As a preferred implementation, the static risk scoring and the dynamic risk scoring may be combined in the examples of the present specification. And performing static risk scoring on the product to be identified while performing the dynamic risk scoring, as shown in fig. 4, and then integrating the dynamic risk scoring and the static risk scoring to obtain the risk condition of the product to be identified.
And the static risk score is determined according to the matching condition of the attribute information of the product to be identified and the preset static rule. The static rules may be set according to manual experience, for example: whether quick payment is supported, whether real-time billing is supported, whether cross-border services are provided, etc. And adding 1 point when the attribute information of the product to be identified meets a static rule, and finally accumulating to obtain a static risk score.

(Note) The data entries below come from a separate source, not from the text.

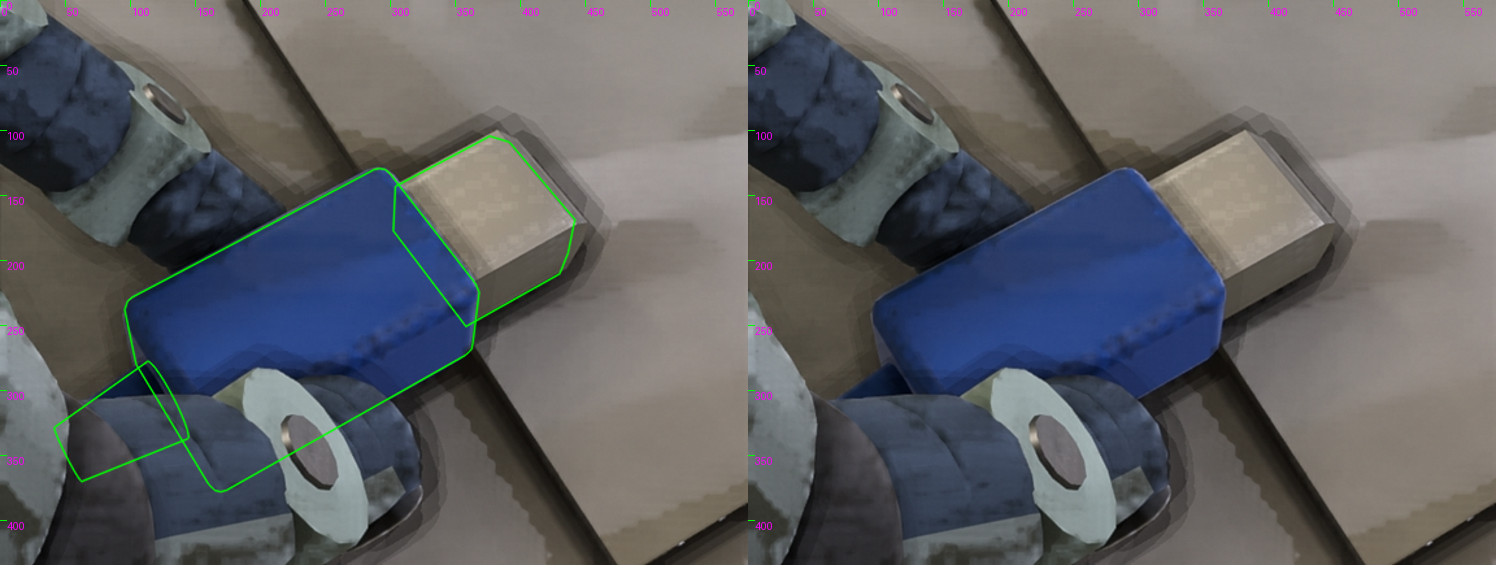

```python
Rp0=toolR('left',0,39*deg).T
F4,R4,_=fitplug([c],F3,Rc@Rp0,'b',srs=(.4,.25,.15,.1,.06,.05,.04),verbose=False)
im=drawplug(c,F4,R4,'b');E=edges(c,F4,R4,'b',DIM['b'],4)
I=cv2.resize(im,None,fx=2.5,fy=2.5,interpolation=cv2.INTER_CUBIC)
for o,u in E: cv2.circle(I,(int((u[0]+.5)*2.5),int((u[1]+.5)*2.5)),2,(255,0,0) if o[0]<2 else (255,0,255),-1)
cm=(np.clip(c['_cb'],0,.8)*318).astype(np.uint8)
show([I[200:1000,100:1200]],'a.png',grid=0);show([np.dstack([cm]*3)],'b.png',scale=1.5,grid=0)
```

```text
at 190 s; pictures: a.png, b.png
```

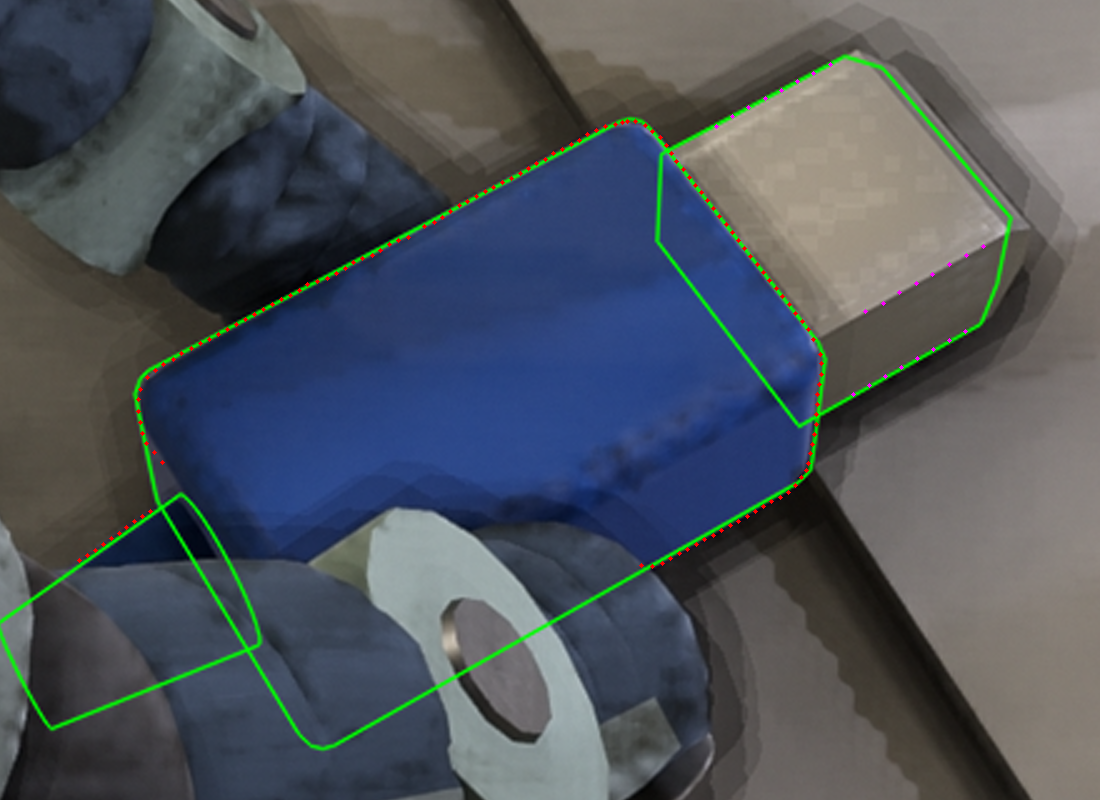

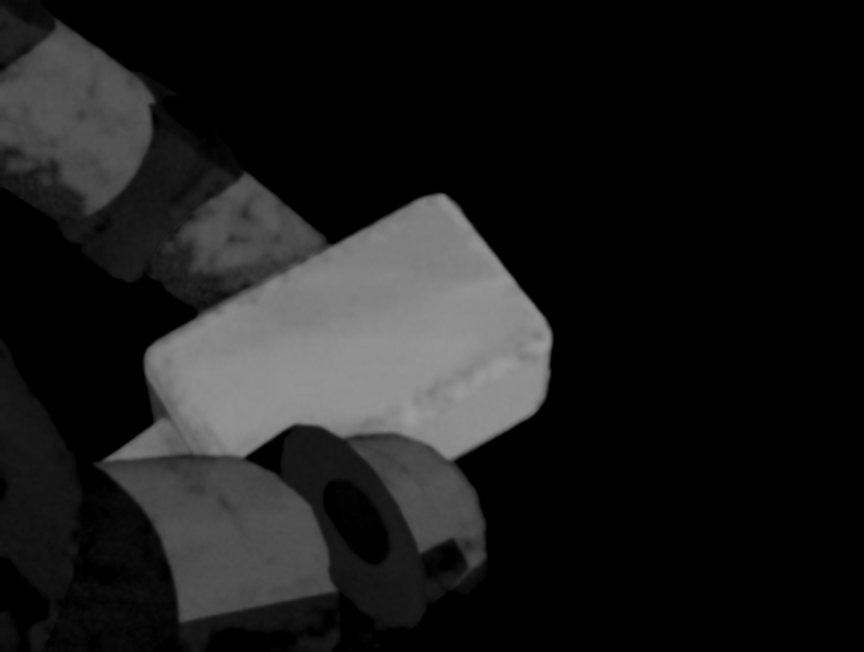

When the dynamic risk score and the static risk score are synthesized, the two scores can be subjected to weighted summation to obtain a final risk score value of a product to be identified, wherein the weighted value of the scores can be set according to an empirical value or an experimental value; and then determining the risk state of the product to be identified according to the final risk score value. For example, the final risk score value is divided into several intervals, each interval corresponding to a certain risk level. The final risk score value may also be used directly to reflect the risk level. The higher the score, the higher the risk rating of the product to be identified.
In addition to the combination of the static risk score and the dynamic risk score, the risk status of the product to be identified may be determined by combining the dynamic risk score with the risk score determined by risk identification in other manners, which is not listed herein.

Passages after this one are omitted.